The integral of sin(7x)cos(7x)dx
your expression is just 1/2 sin(14x) dx
To find the indefinite integral of sin(7x)cos(7x) dx, you can use the substitution method. Here are the step-by-step instructions:
Step 1: Let u = sin(7x).
Differentiate both sides with respect to x to find du/dx:
du/dx = 7cos(7x).
Step 2: Rearrange the equation from Step 1 to solve for dx:
dx = du / (7cos(7x)).
Step 3: Substitute the value of dx from Step 2 into the original integral:
∫ sin(7x)cos(7x) dx = ∫ u * dx / (7cos(7x)).
= 1/7 ∫ u du.
Step 4: Integrate the expression with respect to u:
= 1/7 ∫ u du = (1/7) * (u^2 / 2) + C,
where C is the constant of integration.
Step 5: Substitute back the value of u from Step 1:
= (1/7) * (sin^2(7x) / 2) + C.
Therefore, the indefinite integral of sin(7x)cos(7x) dx is (1/7) * (sin^2(7x) / 2) + C, where C represents the constant of integration.

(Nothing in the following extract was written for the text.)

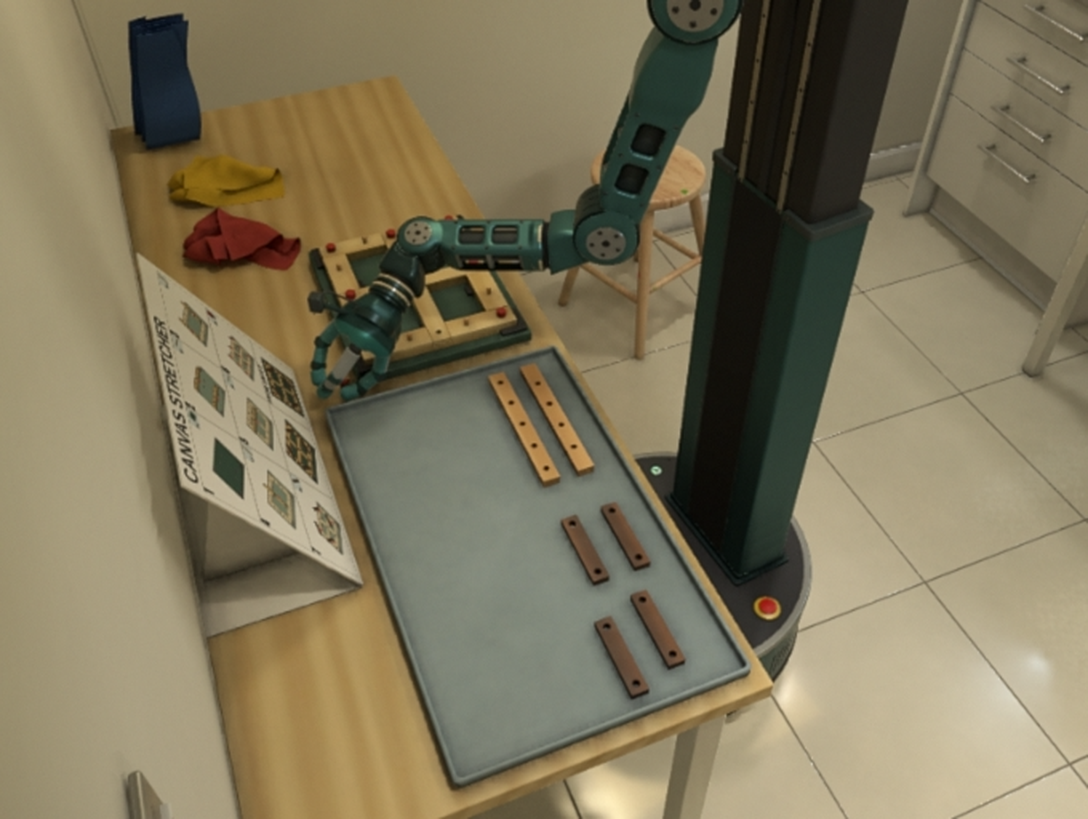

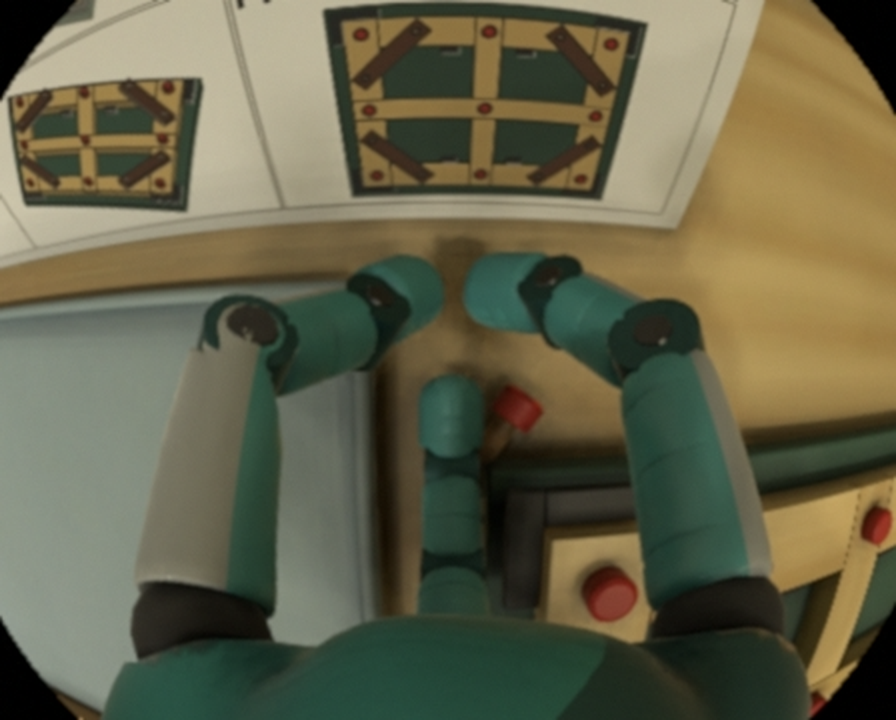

To find the integral of sin(7x)cos(7x), you can use the trigonometric identity for the product of sine and cosine:
sin(2θ) = 2sin(θ)cos(θ)
Let's rewrite sin(7x)cos(7x) as sin(2 * 7x):
sin(7x)cos(7x) = 1/2 * sin(2 * 7x)
Now, integrate 1/2 * sin(2 * 7x) with respect to x:
∫ (1/2 * sin(2 * 7x)) dx
To integrate this, you can use a substitution. Let's set u = 2 * 7x, which means that du = 2 * 7 dx:
∫ (1/2 * sin(u)) du / (2 * 7)
Simplifying this expression gives us:
1/28 ∫ sin(u) du
Now, integrate sin(u) with respect to u:
1/28 * [-cos(u)] + C
Finally, substitute back u = 2 * 7x:
= 1/28 * [-cos(2 * 7x)] + C
Therefore, the integral of sin(7x)cos(7x)dx is 1/28 * [-cos(2 * 7x)] + C.